The master bedroom was just as grand as the sitting room, with a huge circular bed facing large floor-to-ceiling sliding-glass doors that opened to the balcony. It was midafternoon and the late-afternoon sun was low behind the hotel, casting a beautiful gold light across the lake. At this point the west shore was fifty kilometers away, lost in the mist, but the view was spectacular. The two-hundred-kilometer-long lake was studded with oil drilling platforms, waste gas burning in long, wind-driven jets of fire from many of them; broad loading platforms where tankers bound for refineries all over the world loaded Venezuelan sweet light crude; and the ships themselves, outbound for the Golfo de Venezuela and the open Caribbean, or inbound under the five-mile General Rafael Urdaneta high bridge at the neck of the lake to take on their cargoes.

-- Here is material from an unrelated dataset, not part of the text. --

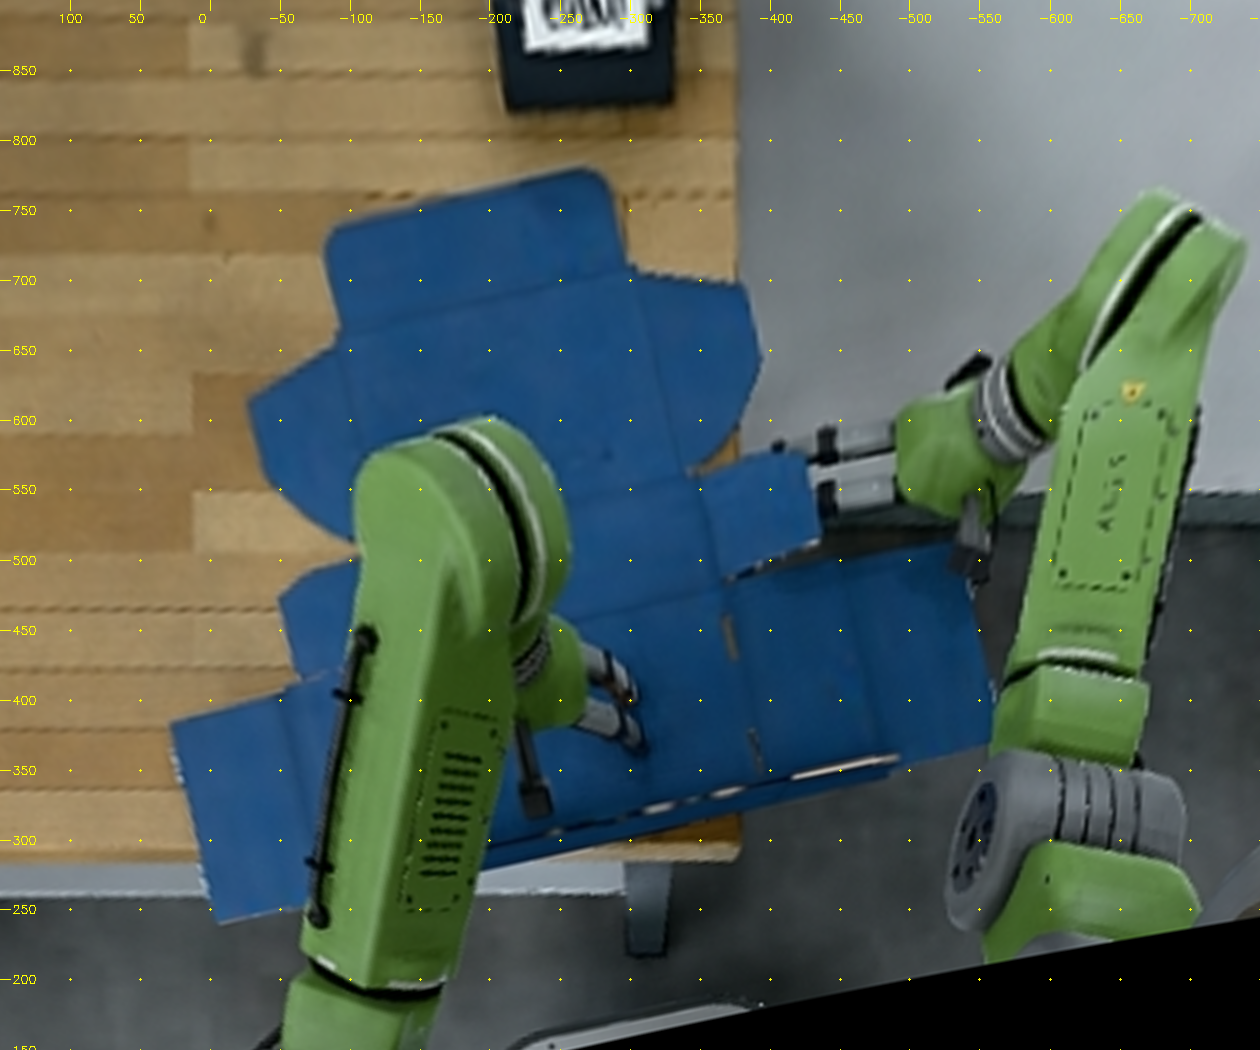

“Yob tvoyu mat,” Slavin swore softly. Fuck your mother. He raised a toast. Tania had computed that he had been at sea for twenty-one and a half of the twenty-four years they’d been married. She never complained, in part because the money was very good. But just lately she’d started to ask him about an early retirement. Not to quit the sea, rather she wanted to travel with him to some of the places he’d told her about, as civilians, as tourists, as lovers.

God help him, he did love it. And maybe he would do what she asked, retire before he turned fifty. But not to give up the sea, just to voyage differently. It was an intriguing thought.

He poured another drink and went into the whorehouse of a bathroom, where he found the Jacuzzi controls and started the jets.


Slavin was slightly drunk. Lying in the Jacuzzi, he’d finished the first bottle of vodka, and then, dripping wet, had padded downstairs to fetch a second bottle from the bar. That had been two hours ago, and that bottle was nearly empty. He was finally beginning to relax after the long air trip from Moscow to Paris with Tania, and from there across the Atlantic to Caracas, and finally the short hop up to Maracaibo.

Air travel was fast, relatively safe, and cheap these days, but no aluminum tube with wings, into which a couple hundred passengers were crammed like sardines for endless hours, could ever replace an oceangoing vessel in which a man had more room than even in his apartment ashore.

It was starting to get dark out on the lake. The waste gas flames, combined with the oil derricks and platform lights, and the lights on the ships, made a kaleidoscope of ever-changing colors and patterns that was comforting. Like watching waves coming ashore, or burning logs in a fireplace.

Someone came into the bathroom. Slavin saw the reflection in the window glass and turned.

For a moment he thought it was the idiot clerk again. A man of moderate height, dressed in a dark jacket and open-necked shirt, stood in the doorway, longish blond hair around his ears, with a round face and dark glasses hiding his eyes. The intruder wore latex surgical gloves, and it began to dawn on Slavin that something was very wrong.

“Who are you—?”

The man brought a small-caliber silenced pistol from where he’d concealed it behind his back, raised it, and fired one shot. Something like a hammer struck Slavin in his head, and a billion stars burst inside his brain.